吳愧看見他的沉默,心裡咯噔一下。半晌,副官說:“會有那麽一天的。”
“也就是近期不會了?”吳愧問道。副官點了點頭。
“那我可以離開嗎?”吳愧又問。
副官驚訝的看著他:“你的意識是你想找個只打鬼子的隊伍?”
吳愧點了點頭,張副官笑了笑。“你憑什麽,走了出去,你能走多遠,出了東北,到處都是日軍的哨卡,你的本事又有多大?”
吳愧沉默了,他不笨,相對同村長大的人來說,他更聰慧一些。過了悲傷和憤怒的情緒,他的理智回來了,現實和理想在他面前讓他無法抉擇。
就在吳愧沉思的時候,張副管一拍桌子,身體騰空,一腳向他面門踹了過來。吳愧被突然的攻擊嚇了一跳,快速低身躲過著一腳,在副官飛到他頭上時,一個起身想把在空中頂起來。
張副官看見他的動作明白他的意圖,笑了一聲,心中高看了他一眼。單手拍在吳愧交叉的雙手,身形改變,一個用力在空中翻滾,落地。剛戰立,吳愧就來到他的面前,右手從左往下橫批。
是刀法啊,副官心裡想著,他後退一步,多開這記手刀,雙手合隆用力往下捶。吳愧看見如此,蹲下翻滾,在抬頭時候,副官的腳已經到他的眼前。躲不開了,吳愧心裡知道,雙手護住自己的臉,砰,被踢飛砸到了餐桌。
吳虎等人回過神來,扔下手裡的饅頭就要上去幫忙,“回來。

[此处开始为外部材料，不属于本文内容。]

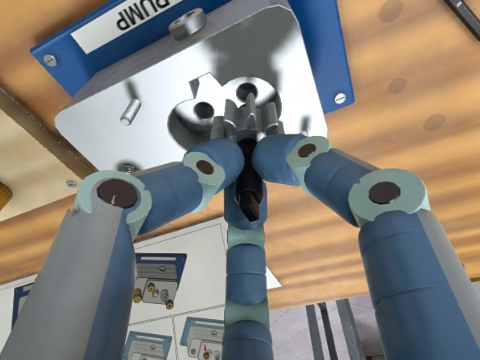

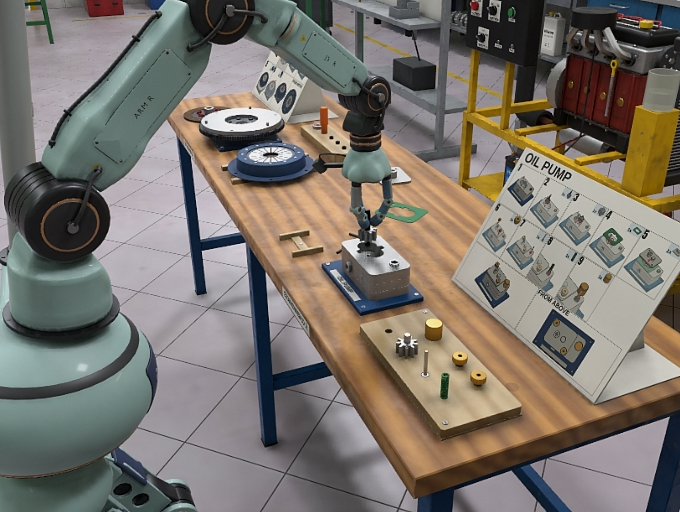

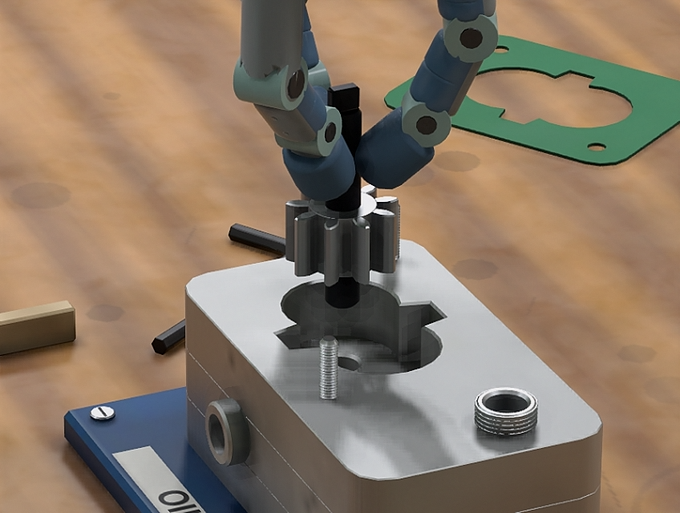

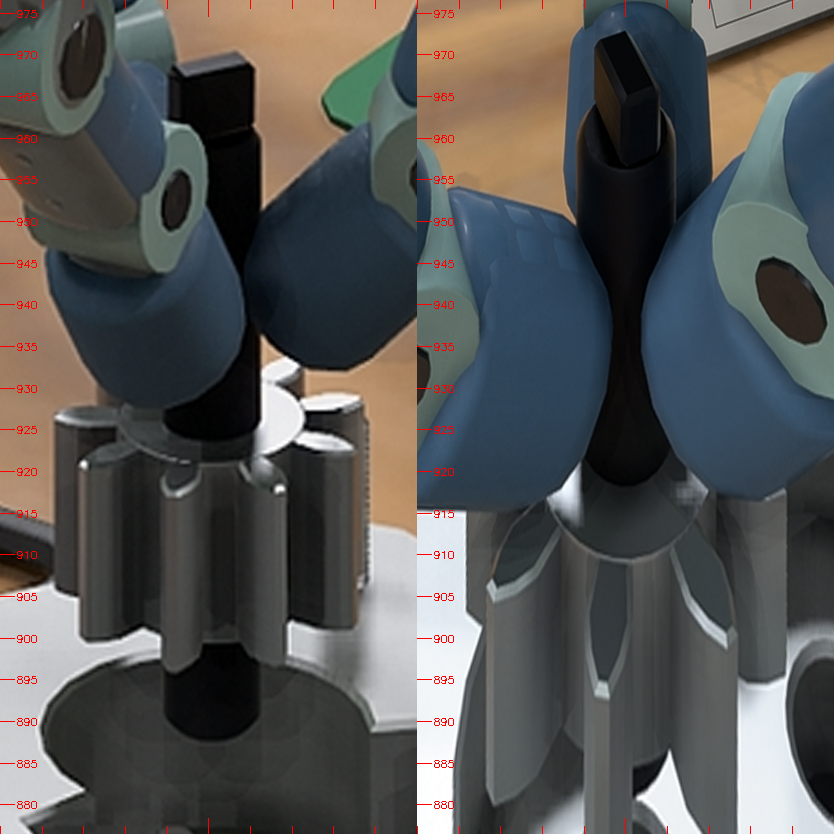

”吳愧掙扎的從破桌子裡站起來,叫住要衝上的幾個人。
吳愧甩了甩胳膊,不理身上的湯湯水水。一彎腰蓄力, 猛地加速衝到副官面前。
“呦,還不服氣。”張副官調侃的說道。
吳愧不理左右手跟眼前人搏鬥,
張副官跟他對招,一個加速左肘狠狠頂住吳愧胸口,吳愧感覺胸悶疼痛侵襲著他的大腦,咬了下舌間沒讓自己暈倒,提膝撞向張副官的小腹。張副官,用右肘壓下他的膝蓋借力一推頂住他的下顎,吳愧瞬間被打飛了出去。 張副官收了身型,剛想說什麽,感覺臉夾一涼,有血流出。他擦了擦血,回頭看向身後插進房柱上的一片木屑,心裡震驚無以言表。
“你剛才已經死了,咳咳...”吳愧被攙扶著站了起來。
副官看了看這個年輕人,笑了,抬手拔槍,砰!
“想殺你,你早就死。這個年月,你覺得你的手段足夠你闖過那些日本人的堵截嗎?”副官收齊槍說道。
“你很優秀,還有進步的空間,留還是走,我明天來問你。”說完就走了。
吳愧看著自己飛出的木屑又看了看腳邊的槍眼,一言不發。
書房,張學良聽見槍響,沒有理會,依舊看著手裡各個電報。副官敲門進來,:“司令,我回來了。”
“怎麽樣?”張學良沒有抬頭問道。
“吳家村逃出來的,都是打獵長大的孩子,適合當兵的。領頭的少年,恩,是個好苗子。”張副官回達到。
張學良抬頭看了眼自己的副官,看見那摸血痕也是一愣,笑了笑“恩,看出來了。”
張副官不好意思的笑了笑,就是不知道明天,這群孩子,會怎樣的去選擇了。